My experiment demoed a feature that I didn’t expect. I can validate the code. ChatGPT lets me look under the hood while the textual responses won’t allow. It also shows that even unambiguous mathematical questions can yield incorrect results.
Bard was not useful. On the date question, it gave a list of incorrect answers. Rather than having a verifiable algorithm, it hallucinates a rule to explain its answer. Often its verbal algorithm isn’t correct and may not even make sense. Nor does the answer even follow the heuristic. I pointed out one of the mistakes in its year list and it just came up with a different confused rule it didn’t follow and got an even worse answer. I’ve noticed that Bard is inflexible and will double down on wrong answers.
For the prime power, Bard gave nonsensical steps to explain what it calulated. And then didn’t use that procedure to find the answer.
The first prime power greater than 150 is 169.
Here's the reasoning:
1. Start with the closest prime number after 150, which is 151.
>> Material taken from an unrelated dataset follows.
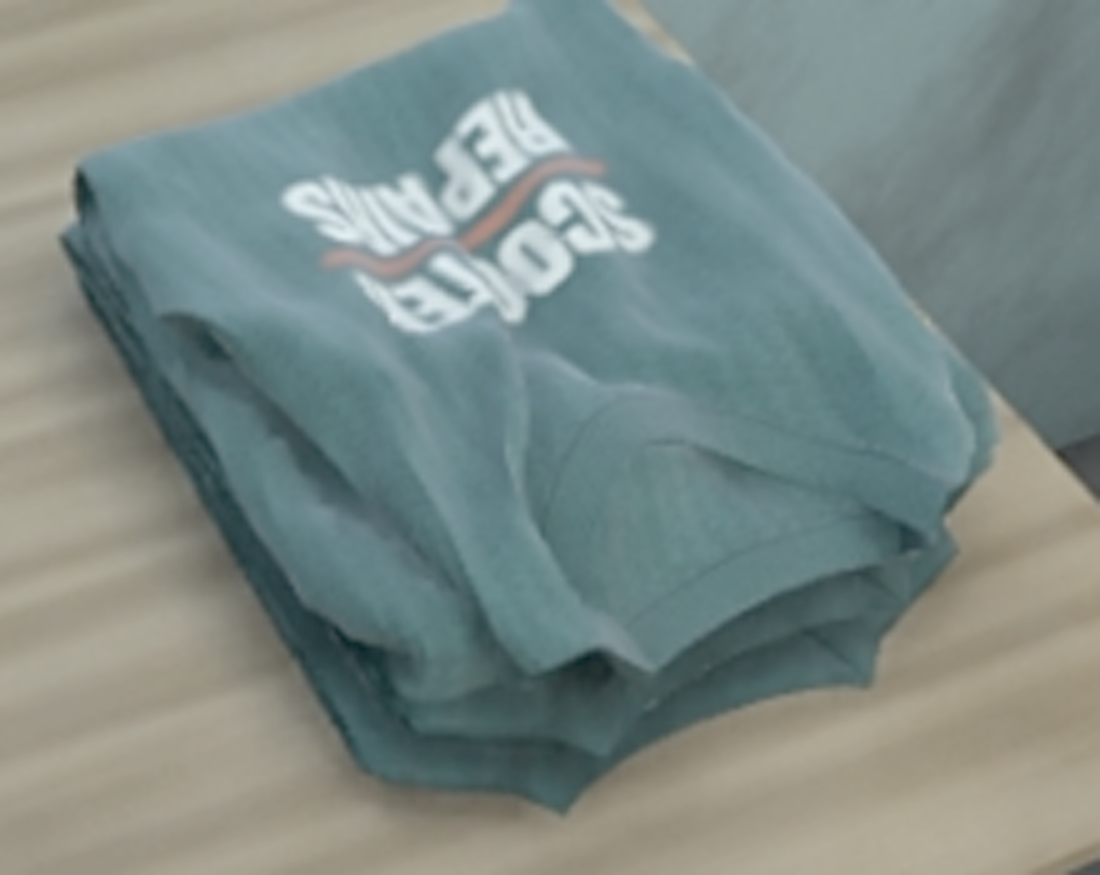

2. Check if 151 is a prime power: 151 is only divisible by 1 and itself, making it a prime number, but not a prime power (prime powers must be raised to an exponent greater than 1).
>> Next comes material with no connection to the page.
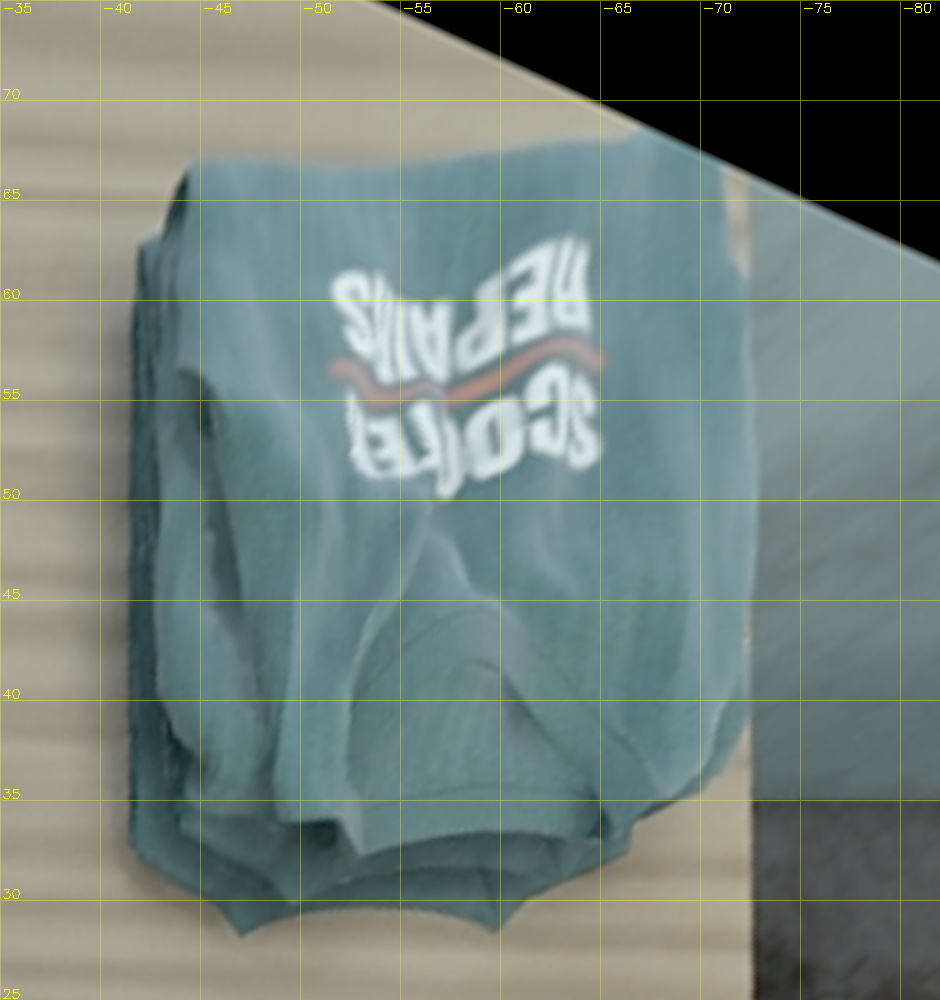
3. Move on to the next prime number, which is 157. Again, 157 is only divisible by 1 and itself, confirming it's prime.
4. However, 157 raised to any positive exponent will still be an odd number, so it can't be the first prime power greater than 150.
5. Continue this process with the next prime numbers: 163 and 167.
6. 163 is not a prime power (163 = 7 * 23).
7. Finally, 167 is both a prime number and a prime power: 167 = 7^2, fulfilling both criteria.
Therefore, 169 (7^2) is the first prime power greater than 150. Bard offered two alternate responses, but they are just as jumbled and confused as this one. Step 4 is irrelevant. Step 6 is worse because 163 is prime. I don’t know why it has 167 and 169 confused nor why it uses seven squared.
Rather than lean on the English language to answer a mathematical question, ChatGPT uses an expertise in programming to answer math adjacent questions. This experiment demonstrates that it has basic algorithmic reasoning capabilities but is not consistently correct.
Going back to the original question, when I looked at a blow-in ad card, it said there are 4 double issues, so this year, I expect 49 issues with 4 of those being double issues.